Two advocates who previously worked to legalize medical marijuana in Maine together debated the hot topic of recreational marijuana legalization initiative Question 1, taking questions from a raucous audience that ranged from children to medical marijuana caregivers.

The debate was held at Unity College Performing Arts Center, which was nearly full to its capacity of about 100 people and smelled faintly of marijuana. A wide variety of people turned out for the event, including families, students, caregivers and a man dressed as a Rasta banana.

Hillary Lister of Maine Matters spoke against the passage of Question 1 and Paul McCarrier spoke in support its passage. While the debate began civilly, by 8 p.m. audience members were interrupting McCarrier and yelling.

At one point, McCarrier said he thought he’d see “more compassion” from the medical marijuana community. Members of the audience booed and yelled out “Don’t let him bait us!” The host of the debate said he was disappointed to learn that people had put Yes on 1 stickers in the toilet.

Lister’s main problem with the legislation is the limit placed on the statewide plant canopy, which would be 800,000 square feet.

McCarrier said the limit was written into the referendum question so that legislators and “government bureaucrats” couldn’t create their own limits.

Lister said the model would restrict access in long-run and potentially hurt people who are in the medical marijuana community now.

For example, Question 1 contains measures for further regulations for people who sell marijuana, including labeling and testing. Lister said that it’s appropriate “to scale,” and that neighbors who grow for each shouldn’t have to bear the extra costs.

However, when one person asked why the Yes on 1 campaign had such a sense of urgency that this must pass, McCarrier said that if it fails legislators won’t have faith to draft a bill.

“They’re going to look at that and say Mainers don’t want legalization,” he said. He also pointed out that only two conditions had been added to the list of qualifying conditions for medical marijuana and that legalization was needed to reduce people’s fears and help research.

But Lister said people are telling their legislators that they are pro-marijuana but against Question 1.

“It doesn’t mean we’re against cannabis, it just means we’re against this particular business model,” she said.

The audience also was interested in how the proposal would affect medical marijuana caregivers and patients.

McCarrier told one man that he would be able to in essence double dip if Question 1 passed and get 2.5 ounces, the allowable amount of processed marijuana for medical patients, twice over, citing his rights as a medical marijuana patient and an adult over 21.

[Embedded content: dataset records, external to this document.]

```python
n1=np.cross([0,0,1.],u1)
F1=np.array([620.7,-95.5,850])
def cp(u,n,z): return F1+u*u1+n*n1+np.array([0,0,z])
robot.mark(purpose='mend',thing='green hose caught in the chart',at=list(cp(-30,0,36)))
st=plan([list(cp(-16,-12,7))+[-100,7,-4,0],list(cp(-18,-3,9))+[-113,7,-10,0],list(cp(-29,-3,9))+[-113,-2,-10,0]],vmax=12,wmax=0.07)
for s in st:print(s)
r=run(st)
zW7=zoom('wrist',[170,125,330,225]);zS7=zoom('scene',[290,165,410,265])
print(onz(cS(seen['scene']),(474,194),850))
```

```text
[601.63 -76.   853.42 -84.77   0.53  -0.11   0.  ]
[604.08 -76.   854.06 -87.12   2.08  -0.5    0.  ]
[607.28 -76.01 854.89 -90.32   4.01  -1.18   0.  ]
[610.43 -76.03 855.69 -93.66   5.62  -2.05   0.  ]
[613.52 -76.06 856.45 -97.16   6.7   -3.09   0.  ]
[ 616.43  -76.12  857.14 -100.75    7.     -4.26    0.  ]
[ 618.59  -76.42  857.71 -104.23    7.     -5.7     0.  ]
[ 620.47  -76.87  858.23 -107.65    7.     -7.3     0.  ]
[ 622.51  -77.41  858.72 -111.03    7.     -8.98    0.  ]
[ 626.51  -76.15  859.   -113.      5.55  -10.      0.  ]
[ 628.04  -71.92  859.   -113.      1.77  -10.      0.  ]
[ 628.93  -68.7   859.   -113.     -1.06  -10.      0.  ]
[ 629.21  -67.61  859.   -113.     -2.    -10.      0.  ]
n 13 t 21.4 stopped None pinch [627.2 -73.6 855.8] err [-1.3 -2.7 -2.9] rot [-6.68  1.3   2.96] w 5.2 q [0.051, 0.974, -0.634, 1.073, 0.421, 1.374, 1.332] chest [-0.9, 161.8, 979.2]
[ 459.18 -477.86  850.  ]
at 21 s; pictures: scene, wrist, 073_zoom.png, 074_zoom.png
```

McCarrier also told a caretaker that he would have multiple options if the law passed, including keeping on with business as usual, becoming a recreational cultivator or opening an adult use facility in addition to his caretaking business.

Lister did not agree that legislators would allow an “open-ended” version of the law that would allow flexibility for caretakers and patients, as well as what she called “two contradictory business models.”

The law has regulations for tracking the amount of cannabis produced in the state to avoid it falling into the black market, which she said is too limiting and will hurt people who are currently caretakers.

“This is not the same playing field,” she said.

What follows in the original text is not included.